Est-ce que c'est fait exprès ? Imprononçable, le titre du recueil de Sanda Voïca pose d’emblée un défi. Incertitudes, trébuchements, bégaiements, on les cache, on ne les exhibe pas, n’est-ce pas ? Les failles, ce n’est l’affaire de personne. Sauf si c’est de la poésie. Les impossibles Epopopoèmémés (éditions Impeccables) en sont la preuve : en poésie, rien de ce qui fait buter n’est perdu.
Sanda Voïca est capable de prendre en otage un jour quelconque pour le narrer en douceur: elle empile les gestes du quotidien, égrène les pensées parasites et soutire quelque chose de très étrange, comme l’étymologie de l’instant vécu. Dans le poème Je suis ici, il pleut à verse, un matin de dimanche.
« Samuel, à coté de moi, ouvre un œil, littéralement, et me demande :
« Qu’est-ce que tu fais ? »
Je lui réponds : « Je suis ici. » Et je sais que , sans trop
de mots.
Mais s’il fallait l’expliquer ? Si j’avais une interrogation, ou un exposé à faire à partir de ma présence ici – que dirais-je de plus ? »
Une généalogie improbable surgit petit à petit et enveloppe cette instance qui dit « je suis ici ». Des noms et des lieux se télescopent sur la page, comme autant de sangles censées fixer une tente par grand vent. Dans un même poème on passe de T.S. Khasis, poète roumain d’aujourd’hui, à Alain Jouffroy, du rabbin Meor Hagola du XIIe siècle à Philippe Meyer, de Casanova au clan des Cantacuzène, les phanariotes.
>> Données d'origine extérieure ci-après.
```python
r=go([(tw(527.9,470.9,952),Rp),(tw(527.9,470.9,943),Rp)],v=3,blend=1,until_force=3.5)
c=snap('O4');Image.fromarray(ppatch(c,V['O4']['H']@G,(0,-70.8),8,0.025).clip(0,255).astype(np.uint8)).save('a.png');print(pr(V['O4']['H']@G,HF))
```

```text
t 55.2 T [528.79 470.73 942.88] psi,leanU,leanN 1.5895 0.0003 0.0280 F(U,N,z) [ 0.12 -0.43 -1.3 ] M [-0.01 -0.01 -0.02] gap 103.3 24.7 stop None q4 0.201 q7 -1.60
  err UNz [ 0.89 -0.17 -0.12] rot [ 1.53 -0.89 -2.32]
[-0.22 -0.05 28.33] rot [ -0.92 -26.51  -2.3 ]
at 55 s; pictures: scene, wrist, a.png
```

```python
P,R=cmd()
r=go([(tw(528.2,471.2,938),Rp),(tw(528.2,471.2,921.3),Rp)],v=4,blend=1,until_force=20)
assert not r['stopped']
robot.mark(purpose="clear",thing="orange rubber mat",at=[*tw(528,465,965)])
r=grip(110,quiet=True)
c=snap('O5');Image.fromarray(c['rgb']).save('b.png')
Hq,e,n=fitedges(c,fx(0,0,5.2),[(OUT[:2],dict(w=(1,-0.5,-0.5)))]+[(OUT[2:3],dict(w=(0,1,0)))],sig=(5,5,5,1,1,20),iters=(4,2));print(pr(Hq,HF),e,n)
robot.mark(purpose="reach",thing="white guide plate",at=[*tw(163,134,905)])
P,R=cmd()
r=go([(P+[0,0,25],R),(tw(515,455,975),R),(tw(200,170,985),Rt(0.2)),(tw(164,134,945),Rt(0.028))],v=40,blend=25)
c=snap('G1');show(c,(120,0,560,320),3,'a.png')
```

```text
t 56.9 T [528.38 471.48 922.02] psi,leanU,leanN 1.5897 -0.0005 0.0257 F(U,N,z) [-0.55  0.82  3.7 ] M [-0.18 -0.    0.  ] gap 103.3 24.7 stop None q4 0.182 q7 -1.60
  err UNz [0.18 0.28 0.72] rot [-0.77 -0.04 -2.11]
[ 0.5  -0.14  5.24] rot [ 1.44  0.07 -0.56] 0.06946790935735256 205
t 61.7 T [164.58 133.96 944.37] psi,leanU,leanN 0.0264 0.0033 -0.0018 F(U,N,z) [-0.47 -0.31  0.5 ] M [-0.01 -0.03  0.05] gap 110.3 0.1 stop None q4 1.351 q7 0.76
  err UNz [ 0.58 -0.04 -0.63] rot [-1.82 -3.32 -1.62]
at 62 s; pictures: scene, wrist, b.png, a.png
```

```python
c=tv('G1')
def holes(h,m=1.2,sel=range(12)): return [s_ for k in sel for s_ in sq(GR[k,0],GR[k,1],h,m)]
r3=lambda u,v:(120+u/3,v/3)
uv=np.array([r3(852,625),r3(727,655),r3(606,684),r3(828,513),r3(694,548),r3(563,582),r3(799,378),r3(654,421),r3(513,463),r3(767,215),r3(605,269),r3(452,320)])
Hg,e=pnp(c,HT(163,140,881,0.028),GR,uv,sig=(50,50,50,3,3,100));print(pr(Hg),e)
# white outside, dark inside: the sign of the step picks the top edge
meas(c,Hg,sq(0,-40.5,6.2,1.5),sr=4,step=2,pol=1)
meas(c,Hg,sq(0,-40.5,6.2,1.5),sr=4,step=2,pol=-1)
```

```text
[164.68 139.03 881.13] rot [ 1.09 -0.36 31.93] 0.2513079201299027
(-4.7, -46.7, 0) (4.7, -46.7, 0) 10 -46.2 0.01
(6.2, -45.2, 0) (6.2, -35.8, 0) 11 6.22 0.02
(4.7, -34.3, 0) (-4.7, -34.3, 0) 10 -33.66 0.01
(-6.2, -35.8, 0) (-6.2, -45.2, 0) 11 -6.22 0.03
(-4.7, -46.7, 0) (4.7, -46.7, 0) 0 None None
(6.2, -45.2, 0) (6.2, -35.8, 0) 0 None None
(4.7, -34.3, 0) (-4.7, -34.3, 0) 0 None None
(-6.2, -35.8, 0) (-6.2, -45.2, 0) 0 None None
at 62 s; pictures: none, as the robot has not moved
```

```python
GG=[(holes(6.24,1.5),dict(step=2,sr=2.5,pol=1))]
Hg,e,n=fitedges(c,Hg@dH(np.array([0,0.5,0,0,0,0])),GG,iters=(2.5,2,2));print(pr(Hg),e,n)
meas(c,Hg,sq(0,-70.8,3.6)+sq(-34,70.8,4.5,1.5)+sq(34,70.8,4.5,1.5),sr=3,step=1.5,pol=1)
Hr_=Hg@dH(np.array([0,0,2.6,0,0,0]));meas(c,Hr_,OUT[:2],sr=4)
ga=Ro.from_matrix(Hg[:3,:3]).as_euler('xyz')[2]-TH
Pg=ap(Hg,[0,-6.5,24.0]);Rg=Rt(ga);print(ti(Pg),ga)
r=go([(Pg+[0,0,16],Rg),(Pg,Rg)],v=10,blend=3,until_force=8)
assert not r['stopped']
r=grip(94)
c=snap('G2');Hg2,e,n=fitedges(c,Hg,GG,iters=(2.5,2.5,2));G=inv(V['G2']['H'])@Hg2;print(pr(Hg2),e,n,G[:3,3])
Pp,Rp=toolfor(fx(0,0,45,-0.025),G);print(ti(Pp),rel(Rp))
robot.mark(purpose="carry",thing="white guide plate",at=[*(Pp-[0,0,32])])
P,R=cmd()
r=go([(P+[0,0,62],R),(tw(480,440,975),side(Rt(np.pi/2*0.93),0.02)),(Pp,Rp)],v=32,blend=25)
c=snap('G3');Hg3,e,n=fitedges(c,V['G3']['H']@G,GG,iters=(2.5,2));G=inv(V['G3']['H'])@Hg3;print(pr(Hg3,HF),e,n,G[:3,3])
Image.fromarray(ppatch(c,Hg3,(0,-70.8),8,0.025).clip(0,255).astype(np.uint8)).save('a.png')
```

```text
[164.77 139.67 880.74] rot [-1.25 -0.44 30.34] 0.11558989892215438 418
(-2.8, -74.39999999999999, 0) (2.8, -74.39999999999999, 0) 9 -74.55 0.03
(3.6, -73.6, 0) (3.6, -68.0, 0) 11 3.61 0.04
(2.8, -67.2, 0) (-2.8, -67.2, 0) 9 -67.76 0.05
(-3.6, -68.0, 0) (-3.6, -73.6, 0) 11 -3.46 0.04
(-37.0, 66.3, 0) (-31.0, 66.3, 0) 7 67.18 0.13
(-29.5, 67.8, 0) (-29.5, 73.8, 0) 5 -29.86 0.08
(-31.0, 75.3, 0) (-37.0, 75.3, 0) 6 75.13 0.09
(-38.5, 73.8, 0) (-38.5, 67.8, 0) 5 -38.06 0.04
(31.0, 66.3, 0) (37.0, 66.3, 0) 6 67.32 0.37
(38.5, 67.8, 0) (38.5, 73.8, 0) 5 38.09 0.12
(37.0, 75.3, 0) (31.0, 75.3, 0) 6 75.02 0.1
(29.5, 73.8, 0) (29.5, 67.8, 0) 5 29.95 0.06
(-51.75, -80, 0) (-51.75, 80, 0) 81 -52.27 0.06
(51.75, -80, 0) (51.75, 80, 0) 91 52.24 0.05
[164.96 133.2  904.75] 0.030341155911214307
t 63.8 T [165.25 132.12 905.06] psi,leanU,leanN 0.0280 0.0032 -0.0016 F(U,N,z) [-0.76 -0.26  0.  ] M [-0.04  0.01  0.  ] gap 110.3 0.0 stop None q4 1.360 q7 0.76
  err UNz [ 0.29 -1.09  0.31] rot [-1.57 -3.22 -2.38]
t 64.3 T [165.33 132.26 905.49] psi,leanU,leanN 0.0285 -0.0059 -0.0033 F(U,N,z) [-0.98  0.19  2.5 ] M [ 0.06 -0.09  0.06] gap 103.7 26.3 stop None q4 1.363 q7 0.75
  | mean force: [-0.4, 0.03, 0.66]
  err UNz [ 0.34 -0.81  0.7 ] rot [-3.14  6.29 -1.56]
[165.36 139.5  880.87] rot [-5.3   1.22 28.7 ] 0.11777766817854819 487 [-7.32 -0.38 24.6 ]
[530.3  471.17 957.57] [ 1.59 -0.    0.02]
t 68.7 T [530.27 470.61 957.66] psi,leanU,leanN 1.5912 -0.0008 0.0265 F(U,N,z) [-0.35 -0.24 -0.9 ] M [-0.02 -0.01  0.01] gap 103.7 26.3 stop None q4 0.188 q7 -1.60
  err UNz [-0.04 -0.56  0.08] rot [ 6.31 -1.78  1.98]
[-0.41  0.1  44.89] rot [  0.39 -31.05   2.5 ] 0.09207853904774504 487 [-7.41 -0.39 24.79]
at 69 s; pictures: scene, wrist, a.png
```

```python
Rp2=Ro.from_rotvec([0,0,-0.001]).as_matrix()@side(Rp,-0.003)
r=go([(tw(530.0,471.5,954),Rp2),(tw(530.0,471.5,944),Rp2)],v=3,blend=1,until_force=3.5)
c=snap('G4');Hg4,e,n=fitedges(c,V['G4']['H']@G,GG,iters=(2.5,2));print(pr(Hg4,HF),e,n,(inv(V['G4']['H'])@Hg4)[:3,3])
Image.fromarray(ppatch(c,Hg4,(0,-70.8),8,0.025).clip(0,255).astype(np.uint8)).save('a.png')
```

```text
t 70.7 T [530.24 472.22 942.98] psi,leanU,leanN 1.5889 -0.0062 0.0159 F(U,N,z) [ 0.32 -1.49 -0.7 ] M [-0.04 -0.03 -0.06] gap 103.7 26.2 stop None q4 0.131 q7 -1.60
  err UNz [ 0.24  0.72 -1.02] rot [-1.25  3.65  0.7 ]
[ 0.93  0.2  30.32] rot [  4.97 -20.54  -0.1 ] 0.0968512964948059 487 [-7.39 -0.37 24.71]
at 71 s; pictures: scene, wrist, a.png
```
Rien d’étrange à cela, aucun orgueil à les convoquer, ce sont des proches et des parents, des habitués de la maison, des colocataires qui habitent à la même adresse que le moi qui est.
A terme, l’étrangeté acquise ne peut être que jubilatoire :
« Je le crois, oui : je tombe de plus en plus souvent dans une sanda ou
dans une voïca inconnues à mon adresse –
Mais que j’explore avec plaisir.»
Chez Sanda Voïca il y a un besoin urgent, presque ostentatoire, d’altérité. Elle se définit en se vidant de tous les autres qui habitent son exil intérieur. Il s’ajoute à cela un ailleurs qui délocalise le moi, ici et là.
«On arrive droit à Trieste – là où James Joyce, Umberto Saba, Italo
Svevo et quelques d’autres sont aussi arrivés: comme à la fin du
monde, comme au dernier horizon.»
L’altérité et l’ailleurs donnent de l’épaisseur à ce fluide vital appelé intériorité, sinon la coque de la présence reste vide, voir inexprimable. Il n’y a rien à dire quand on est, il y a tant à dire quand on est autre et ailleurs, la présence (« je suis ici ») se munit d’une expression possible. Voilà pourquoi, pour tout poète, le thème le plus fécond reste l’exil.
Née en Roumanie, installée en France depuis 1999, Sanda Voïca a choisi d’écrire en français: le recueil qui précède les Epopopoèmémés s’appelle Exils de mon exil (éditions Passage d'encres, coll. Trait court).
Ce que Sanda Voïca écrit, dans « la semoule des lignes » de ce deuxième recueil élégant, à titre étrange, c’est une sorte de poème-CV détaillé, incontournable, impossible de couper ou de serrer.
« Après cinq pages de mon « Poème »
J’ai l’impression d’avoir mis du papier peint dans ma chambre. »
Des bégaiements (le titre !), des étymologies et des onomatopées inventées de toutes pièces, des jeux de mots en délire : un brin bravache, il y a une tendresse bienfaisante dans cette auto-livraison sans fard aucun. Et une fuite en avant, comme si le poème-CV talonnait constamment quelque chose qui se dérobe à l’infini.
« Ce poème est la prose de ma journée.
Et sa poésie ? Qui me la montrera ? Qu’est-ce qui la mettra en évidence ? »
Y-a-t-il des chances que cet autoportrait exigeant, mal fini, trouve un jour des contours doux et définitifs? Ici-bas, presqu’aucune :
« On ouvre les bras pour voler et on est crucifié. »
Il reste ce balbutiement nécessaire - l’épopée des mots - pour accompagner notre exil sur la terre. «Je suis ici » constitue ma prière ».